E che rabbia mi fa ripensarci, più verso me stessa che verso lui a volte. Poi mi
convinse a scambiarci foto, senza volto si raccomandò, solo le parti intime,
così non ci metteremo in pericolo facendoci riconoscere, diceva. Aveva proprio
il tono dell’adolescente spaventato, come lo ero io e gli diedi fiducia ancora
una volta. Iniziarono le richieste per incontrarci di persona, e allo stesso
tempo cominciò l’ansia e la contentezza. Mi anticipò che non era così giovane
come mi aveva fatto credere, solo qualche anno in più a quelli dichiarati, ma
quelli ormai erano dettagli per due anime affini come le nostre, mi disse. Io
pensai che avesse ragione, che lui era il primo con cui davvero mi sentivo me
stessa, mi faceva sentire grande e sicura, una sensazione che mi piaceva tanto.
Perché avrei dovuto rinunciarci per una banale questione di età. Alla fine mi
disse che ne aveva venticinque, ma con me si trovava bene perché ero molto più matura
per la mia età e neanche lui voleva rinunciare a me solo perché avevo sedici
anni. Mi decisi a conoscerlo. Ci demmo appuntamento in un centro commerciale
molto frequentato. Mi si avvicinò lui chiamandomi per nome: Lidia.
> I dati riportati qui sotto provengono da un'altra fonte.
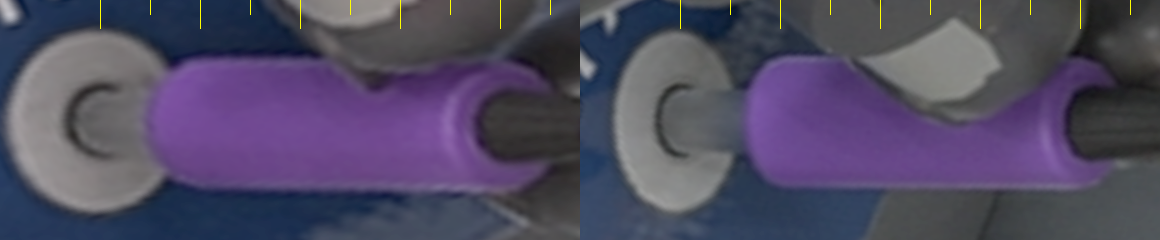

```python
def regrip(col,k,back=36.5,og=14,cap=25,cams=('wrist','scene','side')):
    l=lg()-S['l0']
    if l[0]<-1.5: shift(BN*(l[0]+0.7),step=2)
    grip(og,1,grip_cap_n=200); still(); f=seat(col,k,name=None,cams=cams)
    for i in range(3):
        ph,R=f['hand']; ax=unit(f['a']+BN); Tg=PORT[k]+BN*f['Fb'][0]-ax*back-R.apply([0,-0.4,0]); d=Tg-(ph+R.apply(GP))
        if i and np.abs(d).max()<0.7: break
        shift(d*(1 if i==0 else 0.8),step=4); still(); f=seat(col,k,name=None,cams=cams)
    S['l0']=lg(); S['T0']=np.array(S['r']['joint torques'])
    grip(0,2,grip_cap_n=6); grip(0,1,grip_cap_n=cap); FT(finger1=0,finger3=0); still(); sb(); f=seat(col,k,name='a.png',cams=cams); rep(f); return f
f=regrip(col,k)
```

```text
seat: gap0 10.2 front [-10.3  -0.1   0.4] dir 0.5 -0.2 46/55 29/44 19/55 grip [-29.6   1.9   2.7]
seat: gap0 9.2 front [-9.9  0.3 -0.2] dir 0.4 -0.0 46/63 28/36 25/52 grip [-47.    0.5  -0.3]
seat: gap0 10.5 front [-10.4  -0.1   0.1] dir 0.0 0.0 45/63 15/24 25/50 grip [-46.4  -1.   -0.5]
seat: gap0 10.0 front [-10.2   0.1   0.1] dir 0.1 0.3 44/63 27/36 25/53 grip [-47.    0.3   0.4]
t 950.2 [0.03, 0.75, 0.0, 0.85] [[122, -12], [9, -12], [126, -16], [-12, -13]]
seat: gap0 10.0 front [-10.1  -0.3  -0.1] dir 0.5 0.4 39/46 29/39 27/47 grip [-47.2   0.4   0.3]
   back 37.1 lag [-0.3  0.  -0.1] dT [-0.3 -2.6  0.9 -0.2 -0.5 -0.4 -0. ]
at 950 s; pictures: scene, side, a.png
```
Non l’avrei
mai riconosciuto, non aveva niente a che fare con le foto del profilo che avevo
visto su Instagram. Era un uomo di più di trent’anni credo; mi disse che aveva
usato il profilo di uno dei ragazzi che allenava perché voleva assolutamente
conoscermi, e più mi scriveva più capiva quanto gli piacessi. Io, ormai
soggiogata da quell’uomo che mi disse di chiamarsi Paolo, non feci una piega e
in silenzio lo seguì. Mi portò in una camera di un alberghetto di terza
categoria, e lì gli permisi di fare di me tutto quel che voleva, convinta che
lo volessi anch’io. Solo ora capisco che non lo volevo affatto, che mi stava
usando come uno straccio per pulirsi le mani. Quelle mani viscide che si
impossessarono del mio corpo, dopo che lui si era impossessato già della mia
anima ingenua e indifesa. Da quel giorno è sparito, così come l’account che
aveva usato; alla disperazione per averlo perso, solo in un secondo momento si
unì la consapevolezza di quel che mi era realmente successo. Ero stato uno dei
tanti pesci caduti nella rete di pescatori luridi e senza scrupoli, che non
perdono tempo a sbranarti, masticarti e sputarti via.
Mi faceva sentire
speciale, facendomi dimenticare le persone che sono speciali per me ogni giorno
e per le quali sono veramente importante. Dovevo parlare di più con i miei
genitori, avrebbero saputo aprirmi gli occhi, ma non l’ho fatto e ne ho pagato
le conseguenze. Una parte di me pensa addirittura che mi sta bene, che me la
sono cercata. Ma non è così. L’unica cosa da cercare è sempre e comunque
l’aiuto delle persone reali e affidabili che abbiamo vicino. E ora, anche se mi
costerà tanto, se il maggior danno è fatto, devo gridare il mio s.o.s. affinché
mi soccorrano, prima che cada in qualcosa ancora di peggio. AIUTO!